Aufgezeichnet von Roman Köster ("Hörzu")


Das Naschen am fremden Kuchen dauerte knapp zehn Minuten. Dann hatte ich mir gehörig die Finger verbrannt und gab auf...

Anders ausgedrückt: Ich reichte Hanns Schulz, der damals beim RIAS in Berlin als Sportreporter arbeitete, das Mikrofon zurück und sagte: "Bitte, machen Sie weiter. Meine Phantasie reicht nicht aus. Da muß man ja ein richtiger Künstler sein, um klarzukommen."

Das Ereignis liegt 24 Jahre zurück. Trotzdem ist es noch frisch in meiner Erinnerung. 1950 wollte ich mich als Sportreporter im Rundfunk versuchen. Meine einfache Rechnung sah so aus: Du kennst doch was vom Fußball und kannst auch reden. Warum sollte man dann nicht ein Fußballspiel übertragen können?

Ich wurde schnell eines Besseren belehrt. Erstens: Ich verfiel in den Fehler des Fachsimpelns. Zweitens: Ich kam nicht in Schwung. Das lag nicht an mangelndem Temperament, sondern an der Spielart der beiden Mannschaften.
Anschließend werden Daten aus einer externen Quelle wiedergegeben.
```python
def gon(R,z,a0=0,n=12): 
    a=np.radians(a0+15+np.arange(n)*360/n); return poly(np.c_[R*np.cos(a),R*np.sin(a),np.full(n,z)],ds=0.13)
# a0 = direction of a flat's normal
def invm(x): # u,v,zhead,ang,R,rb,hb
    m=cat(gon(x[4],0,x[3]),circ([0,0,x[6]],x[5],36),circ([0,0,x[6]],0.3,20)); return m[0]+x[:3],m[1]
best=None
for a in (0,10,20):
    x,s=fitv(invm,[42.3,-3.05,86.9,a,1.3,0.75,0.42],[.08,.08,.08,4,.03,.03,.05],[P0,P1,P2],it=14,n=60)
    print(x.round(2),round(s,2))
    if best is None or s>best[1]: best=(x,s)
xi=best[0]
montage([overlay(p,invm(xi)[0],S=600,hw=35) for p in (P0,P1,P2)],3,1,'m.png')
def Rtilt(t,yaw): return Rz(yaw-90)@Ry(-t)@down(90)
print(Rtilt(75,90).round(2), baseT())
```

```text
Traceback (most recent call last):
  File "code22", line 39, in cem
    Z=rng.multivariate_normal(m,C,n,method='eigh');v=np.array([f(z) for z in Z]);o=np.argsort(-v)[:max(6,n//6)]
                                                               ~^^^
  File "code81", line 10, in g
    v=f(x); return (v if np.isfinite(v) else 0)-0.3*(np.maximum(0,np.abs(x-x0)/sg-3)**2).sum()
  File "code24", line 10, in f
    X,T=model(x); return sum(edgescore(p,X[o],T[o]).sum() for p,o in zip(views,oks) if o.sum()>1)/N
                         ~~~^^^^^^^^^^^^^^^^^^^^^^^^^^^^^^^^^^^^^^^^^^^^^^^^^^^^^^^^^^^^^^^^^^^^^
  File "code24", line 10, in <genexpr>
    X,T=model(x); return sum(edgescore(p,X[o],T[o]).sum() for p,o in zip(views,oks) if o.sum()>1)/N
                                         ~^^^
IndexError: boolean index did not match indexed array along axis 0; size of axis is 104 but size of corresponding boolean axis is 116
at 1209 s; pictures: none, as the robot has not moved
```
Der Spandauer SV und Eintracht Braunschweig boten mitten im März ausgesprochenen Sommerfußball.

Nach zehn Minuten war ich geschafft und hatte die Nase voll.

Trotzdem würde mich ein Ausflug in den Bereich des Mediums Fernsehen reizen.

Ich möchte gerne einmal wissen, ob ich auch so ein Dauerredner als Kommentator wäre. Dieses ständige Reden bei den Fußball-Übertragungen scheint manchen Herren von der ARD und dem ZDF viel Spaß zu machen. Mir nicht.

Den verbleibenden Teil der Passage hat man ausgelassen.